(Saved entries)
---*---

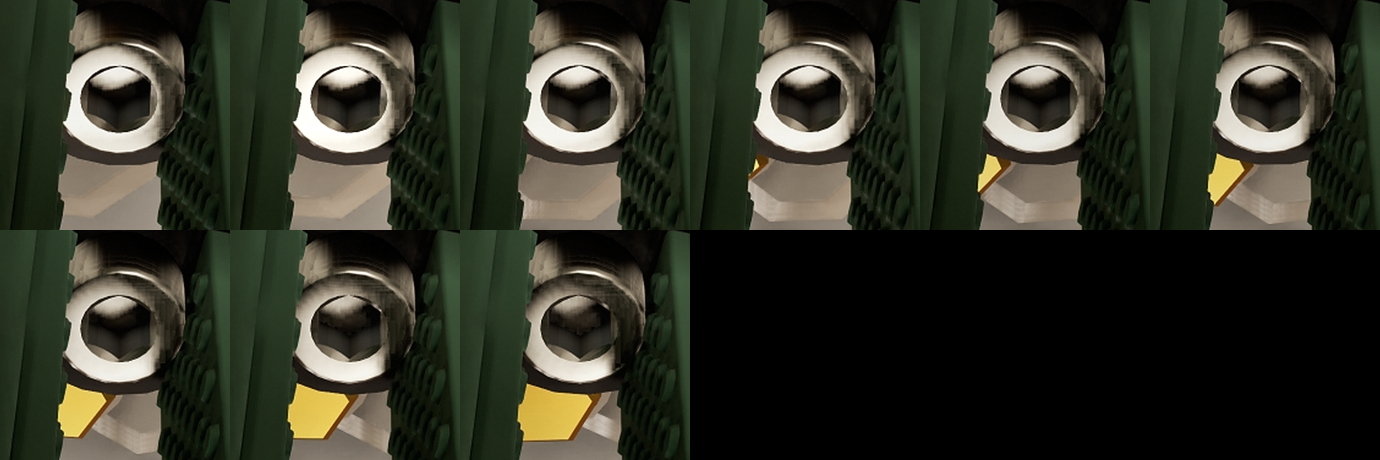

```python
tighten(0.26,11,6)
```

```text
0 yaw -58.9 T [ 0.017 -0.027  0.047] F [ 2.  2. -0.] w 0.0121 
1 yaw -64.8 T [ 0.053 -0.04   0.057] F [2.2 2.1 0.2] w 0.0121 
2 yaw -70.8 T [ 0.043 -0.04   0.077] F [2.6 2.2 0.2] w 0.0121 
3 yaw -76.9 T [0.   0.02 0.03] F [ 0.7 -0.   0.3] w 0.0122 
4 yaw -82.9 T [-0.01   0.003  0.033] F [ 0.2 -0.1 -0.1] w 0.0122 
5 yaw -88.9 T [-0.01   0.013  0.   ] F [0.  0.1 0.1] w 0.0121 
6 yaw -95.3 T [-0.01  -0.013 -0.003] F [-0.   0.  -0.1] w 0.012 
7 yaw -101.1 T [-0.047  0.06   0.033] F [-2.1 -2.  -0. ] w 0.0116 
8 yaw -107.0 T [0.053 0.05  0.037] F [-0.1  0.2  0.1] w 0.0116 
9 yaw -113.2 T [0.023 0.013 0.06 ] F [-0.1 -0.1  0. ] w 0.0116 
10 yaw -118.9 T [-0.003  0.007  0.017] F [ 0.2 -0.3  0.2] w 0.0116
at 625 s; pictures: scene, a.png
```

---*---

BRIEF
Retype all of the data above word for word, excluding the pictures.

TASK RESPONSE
```python
tighten(0.26,11,6)
```

```text
0 yaw -58.9 T [ 0.017 -0.027  0.047] F [ 2.  2. -0.] w 0.0121 
1 yaw -64.8 T [ 0.053 -0.04   0.057] F [2.2 2.1 0.2] w 0.0121 
2 yaw -70.8 T [ 0.043 -0.04   0.077] F [2.6 2.2 0.2] w 0.0121 
3 yaw -76.9 T [0.   0.02 0.03] F [ 0.7 -0.   0.3] w 0.0122 
4 yaw -82.9 T [-0.01   0.003  0.033] F [ 0.2 -0.1 -0.1] w 0.0122 
5 yaw -88.9 T [-0.01   0.013  0.   ] F [0.  0.1 0.1] w 0.0121 
6 yaw -95.3 T [-0.01  -0.013 -0.003] F [-0.   0.  -0.1] w 0.012 
7 yaw -101.1 T [-0.047  0.06   0.033] F [-2.1 -2.  -0. ] w 0.0116 
8 yaw -107.0 T [0.053 0.05  0.037] F [-0.1  0.2  0.1] w 0.0116 
9 yaw -113.2 T [0.023 0.013 0.06 ] F [-0.1 -0.1  0. ] w 0.0116 
10 yaw -118.9 T [-0.003  0.007  0.017] F [ 0.2 -0.3  0.2] w 0.0116
at 625 s; pictures: scene, a.png
```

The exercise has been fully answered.